PYC Therapeutics (ASX:PYC) has reported encouraging long-term data from its ongoing Phase 1/2 clinical program for VP-001, an investigational treatment targeting Retinitis Pigmentosa type 11 (RP11).
The company states that patients receiving the therapy are experiencing sustained improvements in vision for up to 18 months after treatment, an outcome that positions VP-001 as a potential first-in-class therapy for a disease currently lacking approved options.
RP11 is a childhood-onset, hereditary retinal disorder caused by a mutation in a single gene, leading to progressive vision loss and ultimately resulting in blindness. VP-001 is designed to correct the underlying defect by rescuing the gene expression deficit responsible for the disease. As one of three clinical-stage programs being advanced by PYC, the candidate represents a key focus of the company’s precision medicine pipeline.
According to PYC, data from the Phase 1/2 studies show that the treated eye consistently outperforms both the untreated 'fellow' eye and the outcomes seen in the natural history control group. Improvements span all registrational endpoints measured, including low-luminance visual acuity and microperimetry. Patients have demonstrated meaningful gains in visual function, such as improvements of 10 or more letters in low-luminance acuity, and enhanced retinal sensitivity, with multiple retinal loci showing increases of at least 7 decibels.

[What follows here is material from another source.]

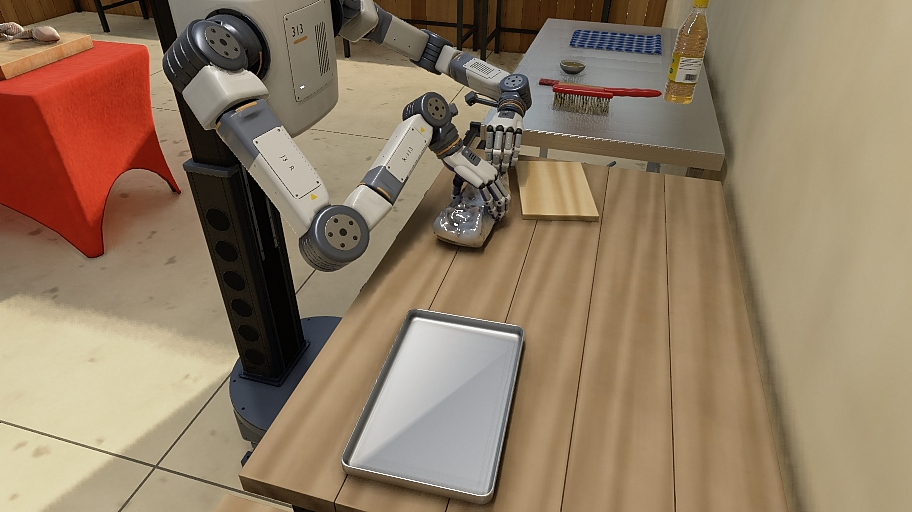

Safety results also continue to be favourable. Across all patients treated to date, no treatment-related serious adverse events have been reported, supporting VP-001’s potential as a well-tolerated therapy for a genetically defined population with significant unmet need.
PYC is preparing to engage with the US Food and Drug Administration to finalise its registrational trial design, with plans to commence the pivotal study in 2026. The company notes that timelines remain subject to the usual development risks and regulatory considerations.